Sunday, July 28
Claimants Urged to Sign Waviers
"Historically, the U.S. Department of Energy (DOE) denied atomic weapons' plant workers were sickened by the nuclear production process. In 2002, the U.S. Department of Labor (DOL) is still denying sick and dying nuclear worker's meritorious illness claims." These lines are the first in a Wednesday press release from the National Nuclear Workers for Justice (NNWJ) on "The Rise and Collapse of the Deficient 'Energy Employees' Occupational Illness and Compensation Program Act (EEOICPA) of 2000.'"

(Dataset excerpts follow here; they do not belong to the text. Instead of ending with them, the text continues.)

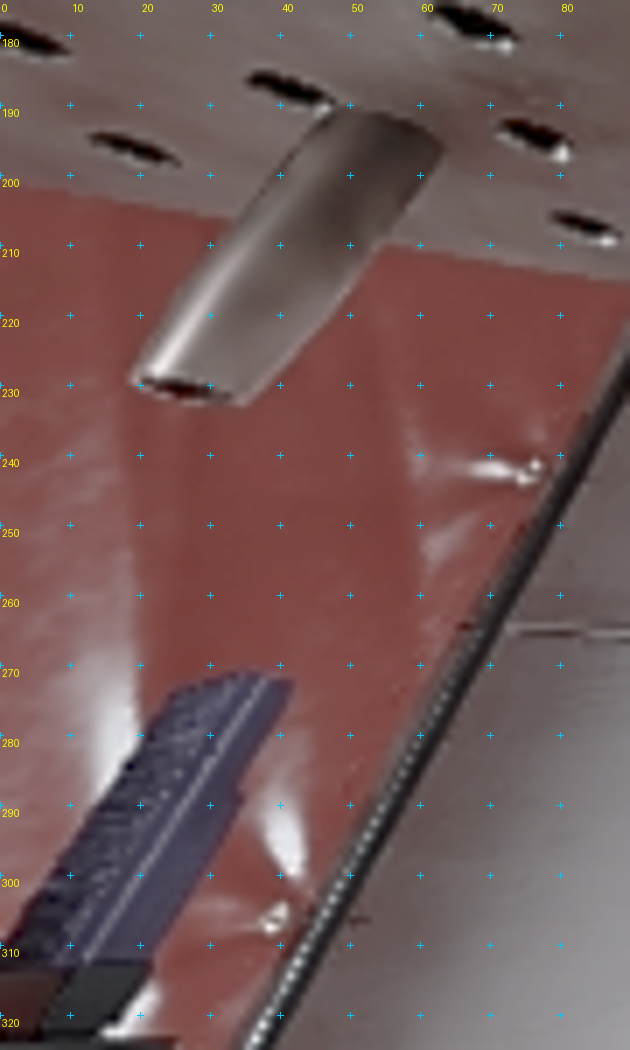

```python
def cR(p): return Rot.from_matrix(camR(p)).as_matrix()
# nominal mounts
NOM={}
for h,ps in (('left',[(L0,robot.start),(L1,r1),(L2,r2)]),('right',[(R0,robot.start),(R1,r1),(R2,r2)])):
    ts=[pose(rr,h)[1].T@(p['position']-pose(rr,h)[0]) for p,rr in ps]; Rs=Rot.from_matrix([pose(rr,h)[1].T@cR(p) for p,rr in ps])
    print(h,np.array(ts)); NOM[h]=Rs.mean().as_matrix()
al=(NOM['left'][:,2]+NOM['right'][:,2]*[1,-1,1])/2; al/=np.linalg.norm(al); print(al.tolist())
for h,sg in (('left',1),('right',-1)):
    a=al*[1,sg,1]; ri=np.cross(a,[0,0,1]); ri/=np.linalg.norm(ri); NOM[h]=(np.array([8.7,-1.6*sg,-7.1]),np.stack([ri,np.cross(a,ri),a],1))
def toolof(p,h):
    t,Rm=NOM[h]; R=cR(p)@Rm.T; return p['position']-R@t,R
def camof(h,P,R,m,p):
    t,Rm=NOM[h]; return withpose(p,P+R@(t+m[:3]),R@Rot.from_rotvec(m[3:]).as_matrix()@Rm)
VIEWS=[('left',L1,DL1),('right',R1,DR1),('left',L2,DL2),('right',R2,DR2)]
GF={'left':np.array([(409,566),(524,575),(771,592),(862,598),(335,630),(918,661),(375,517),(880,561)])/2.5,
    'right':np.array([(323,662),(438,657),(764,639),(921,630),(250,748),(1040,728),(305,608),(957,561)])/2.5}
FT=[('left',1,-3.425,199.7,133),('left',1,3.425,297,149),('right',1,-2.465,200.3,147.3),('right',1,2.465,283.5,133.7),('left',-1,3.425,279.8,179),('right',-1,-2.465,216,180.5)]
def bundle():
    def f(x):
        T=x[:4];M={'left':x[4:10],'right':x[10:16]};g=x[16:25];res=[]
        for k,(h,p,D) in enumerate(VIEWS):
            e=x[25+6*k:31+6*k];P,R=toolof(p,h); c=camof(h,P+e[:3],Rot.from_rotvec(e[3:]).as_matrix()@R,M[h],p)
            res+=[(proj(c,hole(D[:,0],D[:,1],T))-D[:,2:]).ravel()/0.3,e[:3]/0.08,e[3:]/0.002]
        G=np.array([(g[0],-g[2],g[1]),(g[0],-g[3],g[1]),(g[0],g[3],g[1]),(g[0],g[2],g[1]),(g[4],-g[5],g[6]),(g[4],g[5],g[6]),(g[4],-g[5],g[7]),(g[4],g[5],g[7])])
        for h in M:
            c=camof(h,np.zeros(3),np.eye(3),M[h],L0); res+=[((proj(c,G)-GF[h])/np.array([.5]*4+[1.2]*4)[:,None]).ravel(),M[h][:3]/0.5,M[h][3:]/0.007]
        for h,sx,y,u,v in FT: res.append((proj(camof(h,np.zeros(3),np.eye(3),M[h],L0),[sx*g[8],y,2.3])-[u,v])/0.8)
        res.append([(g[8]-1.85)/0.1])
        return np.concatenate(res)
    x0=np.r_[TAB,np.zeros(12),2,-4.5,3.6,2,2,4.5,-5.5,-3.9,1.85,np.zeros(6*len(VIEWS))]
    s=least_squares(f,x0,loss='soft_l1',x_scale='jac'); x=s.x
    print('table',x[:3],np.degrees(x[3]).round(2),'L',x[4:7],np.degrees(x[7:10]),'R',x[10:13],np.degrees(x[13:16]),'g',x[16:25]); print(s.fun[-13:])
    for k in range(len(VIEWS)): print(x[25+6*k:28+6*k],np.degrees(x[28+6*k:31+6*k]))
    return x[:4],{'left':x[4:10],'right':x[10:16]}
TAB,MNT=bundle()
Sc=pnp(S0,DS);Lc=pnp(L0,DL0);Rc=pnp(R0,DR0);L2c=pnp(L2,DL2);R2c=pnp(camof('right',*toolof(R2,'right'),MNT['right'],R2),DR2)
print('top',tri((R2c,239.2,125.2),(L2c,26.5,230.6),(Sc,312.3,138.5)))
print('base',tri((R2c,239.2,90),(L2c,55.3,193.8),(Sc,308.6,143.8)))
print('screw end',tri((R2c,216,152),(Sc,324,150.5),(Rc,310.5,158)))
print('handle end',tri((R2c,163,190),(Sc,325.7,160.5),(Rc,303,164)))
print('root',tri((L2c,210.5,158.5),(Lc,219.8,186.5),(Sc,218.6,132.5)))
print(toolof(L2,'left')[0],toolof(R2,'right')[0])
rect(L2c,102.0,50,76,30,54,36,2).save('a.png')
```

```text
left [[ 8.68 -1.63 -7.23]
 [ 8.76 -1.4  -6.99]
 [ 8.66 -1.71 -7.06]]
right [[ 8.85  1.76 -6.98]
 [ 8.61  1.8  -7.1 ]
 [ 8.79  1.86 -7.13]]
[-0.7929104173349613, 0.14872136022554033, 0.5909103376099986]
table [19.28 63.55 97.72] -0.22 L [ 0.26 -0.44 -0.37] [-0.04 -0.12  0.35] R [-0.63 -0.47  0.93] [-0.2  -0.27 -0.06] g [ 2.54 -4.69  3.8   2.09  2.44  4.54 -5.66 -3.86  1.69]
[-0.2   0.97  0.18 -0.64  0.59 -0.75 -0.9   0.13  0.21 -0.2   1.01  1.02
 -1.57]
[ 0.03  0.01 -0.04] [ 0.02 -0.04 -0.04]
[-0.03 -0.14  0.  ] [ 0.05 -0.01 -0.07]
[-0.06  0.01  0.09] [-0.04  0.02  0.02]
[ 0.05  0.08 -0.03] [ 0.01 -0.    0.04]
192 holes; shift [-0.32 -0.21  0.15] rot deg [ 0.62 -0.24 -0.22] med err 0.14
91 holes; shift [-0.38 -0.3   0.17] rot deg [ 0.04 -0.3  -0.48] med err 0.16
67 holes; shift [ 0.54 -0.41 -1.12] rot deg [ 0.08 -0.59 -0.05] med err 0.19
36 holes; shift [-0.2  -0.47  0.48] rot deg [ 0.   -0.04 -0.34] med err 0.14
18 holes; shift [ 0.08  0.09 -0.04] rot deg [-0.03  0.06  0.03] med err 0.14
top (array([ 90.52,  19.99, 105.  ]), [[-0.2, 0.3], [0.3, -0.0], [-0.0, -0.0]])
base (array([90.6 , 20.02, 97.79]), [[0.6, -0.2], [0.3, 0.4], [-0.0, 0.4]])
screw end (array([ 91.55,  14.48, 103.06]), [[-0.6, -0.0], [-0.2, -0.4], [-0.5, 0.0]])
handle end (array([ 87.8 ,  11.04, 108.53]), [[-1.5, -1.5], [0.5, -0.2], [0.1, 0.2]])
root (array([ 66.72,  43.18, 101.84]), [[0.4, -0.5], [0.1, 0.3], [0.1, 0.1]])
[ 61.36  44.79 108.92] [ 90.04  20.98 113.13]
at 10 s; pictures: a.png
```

NNWJ strongly comes against the EEOICPA - a program awarding $150,000 in compensation to sick nuclear workers and their family members - stating that when it was first created in 2000, the government was to take the blame for nationwide illness, but the DOL now "forces claimants, who are threatened with denial of their claims for perceived non-compliance, to assume all 'burden of proof' responsibility."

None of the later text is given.